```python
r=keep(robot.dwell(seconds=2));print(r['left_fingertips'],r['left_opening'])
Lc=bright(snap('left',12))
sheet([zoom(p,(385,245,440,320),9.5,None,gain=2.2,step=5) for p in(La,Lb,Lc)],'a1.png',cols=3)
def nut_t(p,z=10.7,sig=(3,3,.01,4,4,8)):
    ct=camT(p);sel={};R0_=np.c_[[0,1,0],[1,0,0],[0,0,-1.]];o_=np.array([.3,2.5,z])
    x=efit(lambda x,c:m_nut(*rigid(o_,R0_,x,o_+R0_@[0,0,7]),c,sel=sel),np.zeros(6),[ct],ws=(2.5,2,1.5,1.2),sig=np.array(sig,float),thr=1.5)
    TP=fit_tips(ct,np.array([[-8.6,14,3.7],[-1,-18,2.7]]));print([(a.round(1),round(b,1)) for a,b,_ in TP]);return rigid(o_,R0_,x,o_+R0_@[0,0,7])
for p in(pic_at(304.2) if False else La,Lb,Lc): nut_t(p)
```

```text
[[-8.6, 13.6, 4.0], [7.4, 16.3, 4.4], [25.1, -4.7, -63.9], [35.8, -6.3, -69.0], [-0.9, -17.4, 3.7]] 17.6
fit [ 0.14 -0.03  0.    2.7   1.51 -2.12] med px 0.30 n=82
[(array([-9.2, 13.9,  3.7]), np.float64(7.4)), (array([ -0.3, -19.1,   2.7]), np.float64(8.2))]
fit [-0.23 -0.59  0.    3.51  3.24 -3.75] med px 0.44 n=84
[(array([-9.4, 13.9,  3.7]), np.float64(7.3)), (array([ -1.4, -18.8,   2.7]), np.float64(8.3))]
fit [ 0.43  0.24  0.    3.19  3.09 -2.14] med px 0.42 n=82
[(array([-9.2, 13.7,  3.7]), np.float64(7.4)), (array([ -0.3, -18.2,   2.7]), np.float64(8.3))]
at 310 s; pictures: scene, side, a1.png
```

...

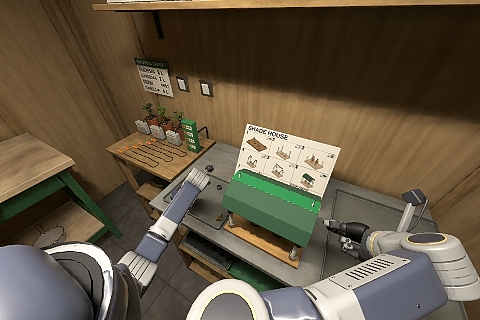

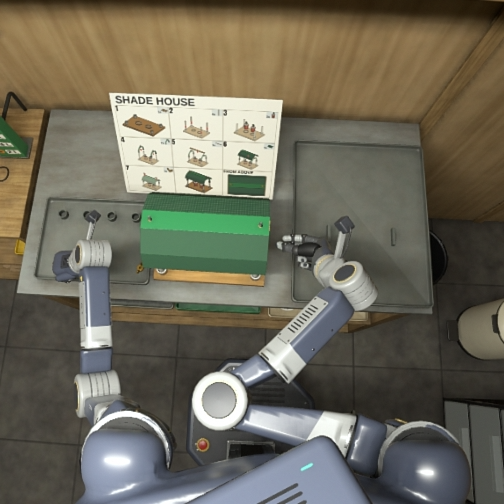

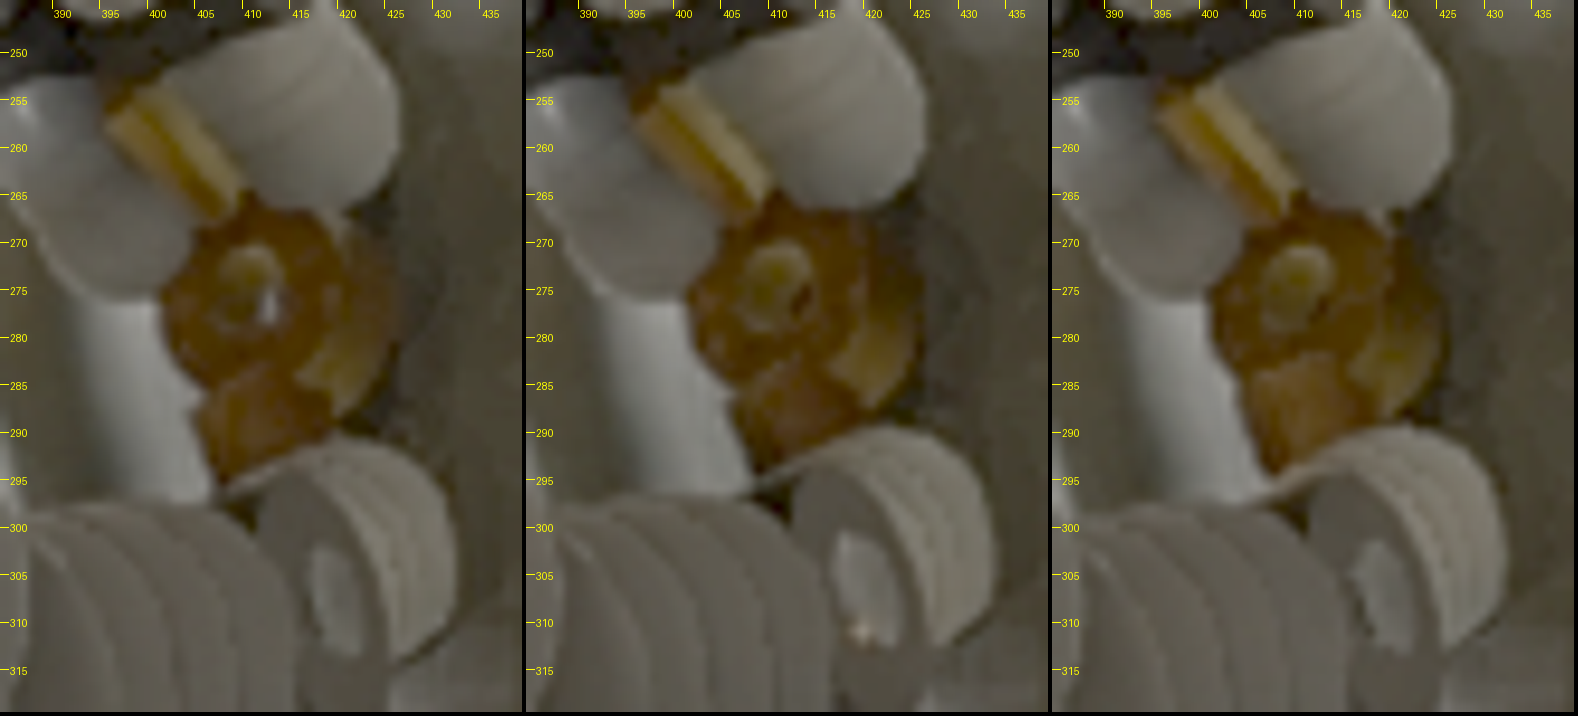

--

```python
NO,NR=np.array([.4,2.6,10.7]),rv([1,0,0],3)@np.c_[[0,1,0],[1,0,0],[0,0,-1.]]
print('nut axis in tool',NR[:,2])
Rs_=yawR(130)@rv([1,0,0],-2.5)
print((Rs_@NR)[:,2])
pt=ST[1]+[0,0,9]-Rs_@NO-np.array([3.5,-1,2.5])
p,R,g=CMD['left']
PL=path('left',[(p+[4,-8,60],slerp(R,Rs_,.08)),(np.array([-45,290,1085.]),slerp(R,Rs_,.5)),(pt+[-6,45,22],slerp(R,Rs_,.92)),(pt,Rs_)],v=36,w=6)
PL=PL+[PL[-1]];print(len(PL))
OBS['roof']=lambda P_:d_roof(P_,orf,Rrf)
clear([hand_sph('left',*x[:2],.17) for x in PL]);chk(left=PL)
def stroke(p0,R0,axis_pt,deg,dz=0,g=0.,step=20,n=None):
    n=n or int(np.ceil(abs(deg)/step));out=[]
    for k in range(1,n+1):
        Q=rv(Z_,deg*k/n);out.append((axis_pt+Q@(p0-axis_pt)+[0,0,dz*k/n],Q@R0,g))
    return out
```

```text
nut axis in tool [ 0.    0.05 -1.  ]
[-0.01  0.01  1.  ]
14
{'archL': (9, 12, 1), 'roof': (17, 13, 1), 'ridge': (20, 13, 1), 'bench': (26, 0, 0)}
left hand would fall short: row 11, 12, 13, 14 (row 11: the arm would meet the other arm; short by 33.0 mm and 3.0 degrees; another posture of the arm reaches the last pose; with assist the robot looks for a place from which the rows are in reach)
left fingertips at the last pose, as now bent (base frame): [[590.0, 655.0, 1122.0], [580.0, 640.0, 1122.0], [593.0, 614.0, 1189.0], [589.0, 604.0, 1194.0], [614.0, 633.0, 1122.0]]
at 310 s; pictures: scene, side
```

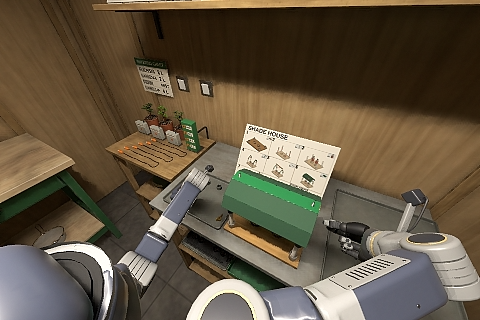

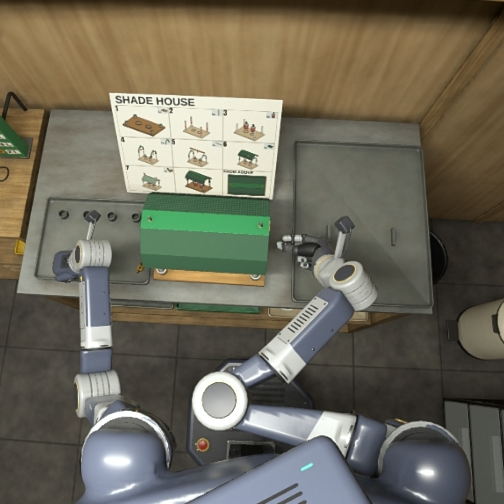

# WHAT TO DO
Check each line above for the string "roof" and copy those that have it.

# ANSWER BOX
OBS['roof']=lambda P_:d_roof(P_,orf,Rrf)
{'archL': (9, 12, 1), 'roof': (17, 13, 1), 'ridge': (20, 13, 1), 'bench': (26, 0, 0)}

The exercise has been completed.